Un autre récit. Celle de la mère de Maria, le surgissement d’un père biologique. Les êtres que nous côtoyons sont plus riches que nous le soupçonnons.

Une histoire, des histoires, le réel et l’imaginaire, « Si ta vie était un roman, dit-elle depuis la cuisine, une telle saturation d’événements dramatiques semblerait peu vraisemblables ».

Les dialogues, les bifurcations du récit, les personnages d’Auður Ava Ólafsdóttir sont comme des bonbons dont l’acidulé se développe sucré sous la langue, « je ne vois pas comment on pourrait comprimer un tel chaos pour le faire entrer dans le cadre d’un livre de trois cent cinquante-deux pages ».

Les frontières mouvantes de ce qui est nommée famille.

Des histoires de presque tous les jours ou une invention littéraire au delà des indices d’une simple comédie.
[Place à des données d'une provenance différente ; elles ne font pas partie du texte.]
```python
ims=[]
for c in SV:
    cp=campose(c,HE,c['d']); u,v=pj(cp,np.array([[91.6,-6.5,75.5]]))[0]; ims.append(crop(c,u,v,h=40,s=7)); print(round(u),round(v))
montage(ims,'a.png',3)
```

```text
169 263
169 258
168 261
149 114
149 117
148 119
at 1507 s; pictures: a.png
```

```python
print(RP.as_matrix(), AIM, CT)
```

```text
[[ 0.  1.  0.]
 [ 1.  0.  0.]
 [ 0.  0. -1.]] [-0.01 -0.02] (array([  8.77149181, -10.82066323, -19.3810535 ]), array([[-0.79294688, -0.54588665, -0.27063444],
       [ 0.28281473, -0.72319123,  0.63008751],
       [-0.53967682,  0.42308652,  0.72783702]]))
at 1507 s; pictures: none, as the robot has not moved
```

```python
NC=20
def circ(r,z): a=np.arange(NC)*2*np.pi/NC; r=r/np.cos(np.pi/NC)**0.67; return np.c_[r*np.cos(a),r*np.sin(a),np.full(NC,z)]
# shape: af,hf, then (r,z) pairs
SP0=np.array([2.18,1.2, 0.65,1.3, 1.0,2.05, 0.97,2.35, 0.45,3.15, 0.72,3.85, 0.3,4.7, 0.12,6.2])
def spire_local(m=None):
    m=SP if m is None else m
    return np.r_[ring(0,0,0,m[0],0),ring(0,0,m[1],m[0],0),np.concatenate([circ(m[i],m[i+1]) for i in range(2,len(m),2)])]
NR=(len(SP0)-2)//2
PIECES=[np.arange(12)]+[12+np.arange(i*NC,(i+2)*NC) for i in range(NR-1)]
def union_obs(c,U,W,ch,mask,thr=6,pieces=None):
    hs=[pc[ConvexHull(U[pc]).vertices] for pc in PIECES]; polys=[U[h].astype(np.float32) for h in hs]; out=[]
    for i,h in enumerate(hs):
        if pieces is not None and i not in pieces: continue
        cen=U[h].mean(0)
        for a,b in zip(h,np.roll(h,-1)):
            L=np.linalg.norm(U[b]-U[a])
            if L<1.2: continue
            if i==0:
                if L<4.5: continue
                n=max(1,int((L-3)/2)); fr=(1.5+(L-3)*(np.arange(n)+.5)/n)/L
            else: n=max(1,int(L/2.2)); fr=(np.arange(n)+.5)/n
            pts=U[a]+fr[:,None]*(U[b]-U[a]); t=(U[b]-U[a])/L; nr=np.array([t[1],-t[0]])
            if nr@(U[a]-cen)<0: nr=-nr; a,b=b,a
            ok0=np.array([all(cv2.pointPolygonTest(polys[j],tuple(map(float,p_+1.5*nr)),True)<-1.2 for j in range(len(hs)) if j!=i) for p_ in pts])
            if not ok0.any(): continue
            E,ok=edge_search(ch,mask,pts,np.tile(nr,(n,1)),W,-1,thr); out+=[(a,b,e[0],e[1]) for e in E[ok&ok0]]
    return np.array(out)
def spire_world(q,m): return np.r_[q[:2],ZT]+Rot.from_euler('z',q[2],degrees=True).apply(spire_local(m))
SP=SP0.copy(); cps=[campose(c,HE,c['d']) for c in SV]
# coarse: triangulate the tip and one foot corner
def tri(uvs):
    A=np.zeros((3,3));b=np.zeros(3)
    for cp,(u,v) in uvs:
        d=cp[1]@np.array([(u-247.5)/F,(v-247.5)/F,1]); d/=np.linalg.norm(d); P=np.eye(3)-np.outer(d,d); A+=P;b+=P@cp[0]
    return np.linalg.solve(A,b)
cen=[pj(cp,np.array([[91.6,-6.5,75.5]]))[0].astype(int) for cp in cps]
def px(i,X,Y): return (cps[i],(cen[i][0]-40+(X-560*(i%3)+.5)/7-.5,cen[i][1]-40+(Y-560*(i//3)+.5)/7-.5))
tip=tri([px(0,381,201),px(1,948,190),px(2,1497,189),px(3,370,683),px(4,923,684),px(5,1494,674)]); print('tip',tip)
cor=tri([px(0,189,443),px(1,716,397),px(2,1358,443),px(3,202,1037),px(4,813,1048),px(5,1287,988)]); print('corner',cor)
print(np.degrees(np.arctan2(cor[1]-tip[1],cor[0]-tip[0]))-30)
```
Un récit vif et cocasse.

Auður Ava Ólafsdóttir : L’Exception

Traduit de l’islandais par Catherine Eyjolfsson

Zulma, Paris 2014, 338 pages, 20 euros

Didier Epsztajn

Une réponse à “La dernière porte qu’il me reste à ouvrir

  1. Un doux roman qui laisse un goût de trop court… J’ai beaucoup aimé !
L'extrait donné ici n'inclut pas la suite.